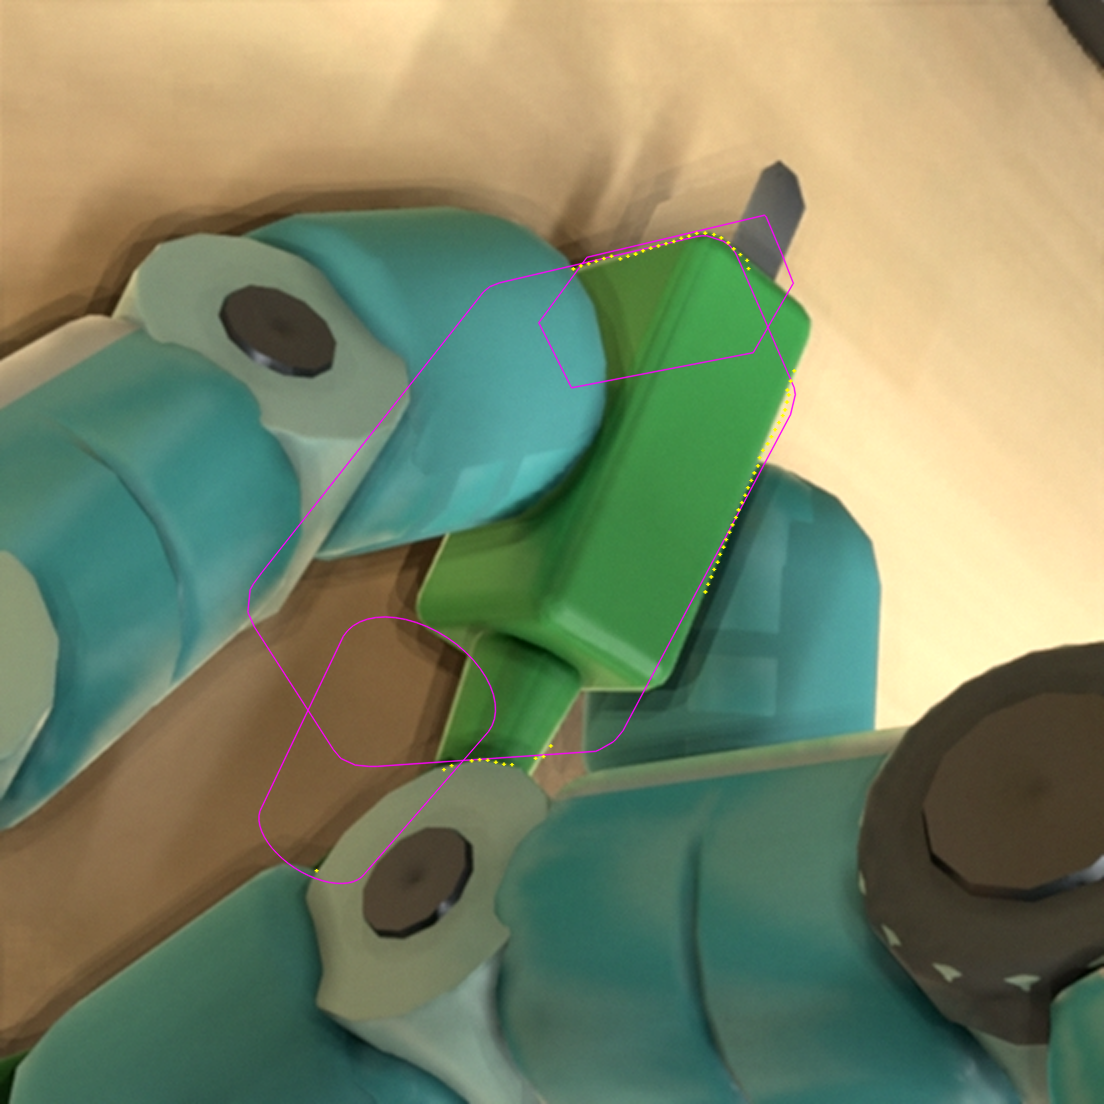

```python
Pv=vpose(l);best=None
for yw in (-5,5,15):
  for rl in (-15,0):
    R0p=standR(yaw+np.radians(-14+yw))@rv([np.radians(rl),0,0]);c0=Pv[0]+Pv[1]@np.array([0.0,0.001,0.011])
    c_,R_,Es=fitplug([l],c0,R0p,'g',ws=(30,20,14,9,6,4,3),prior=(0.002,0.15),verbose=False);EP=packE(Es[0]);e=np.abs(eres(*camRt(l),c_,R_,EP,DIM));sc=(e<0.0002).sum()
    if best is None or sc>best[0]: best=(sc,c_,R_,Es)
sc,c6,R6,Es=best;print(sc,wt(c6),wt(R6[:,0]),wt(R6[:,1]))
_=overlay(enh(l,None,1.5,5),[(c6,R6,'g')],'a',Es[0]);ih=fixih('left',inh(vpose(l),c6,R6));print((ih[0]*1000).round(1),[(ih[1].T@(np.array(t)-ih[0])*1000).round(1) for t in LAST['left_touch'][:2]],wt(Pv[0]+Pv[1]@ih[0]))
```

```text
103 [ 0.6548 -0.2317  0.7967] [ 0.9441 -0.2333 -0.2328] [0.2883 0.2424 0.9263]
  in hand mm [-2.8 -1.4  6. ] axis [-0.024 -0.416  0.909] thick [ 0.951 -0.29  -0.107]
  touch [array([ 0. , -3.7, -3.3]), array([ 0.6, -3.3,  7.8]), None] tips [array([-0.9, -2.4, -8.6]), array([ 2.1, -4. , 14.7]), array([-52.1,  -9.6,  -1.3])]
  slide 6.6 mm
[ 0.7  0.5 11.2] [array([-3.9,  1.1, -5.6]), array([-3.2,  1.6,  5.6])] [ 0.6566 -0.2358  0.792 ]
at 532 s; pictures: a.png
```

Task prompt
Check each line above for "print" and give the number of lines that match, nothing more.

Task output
2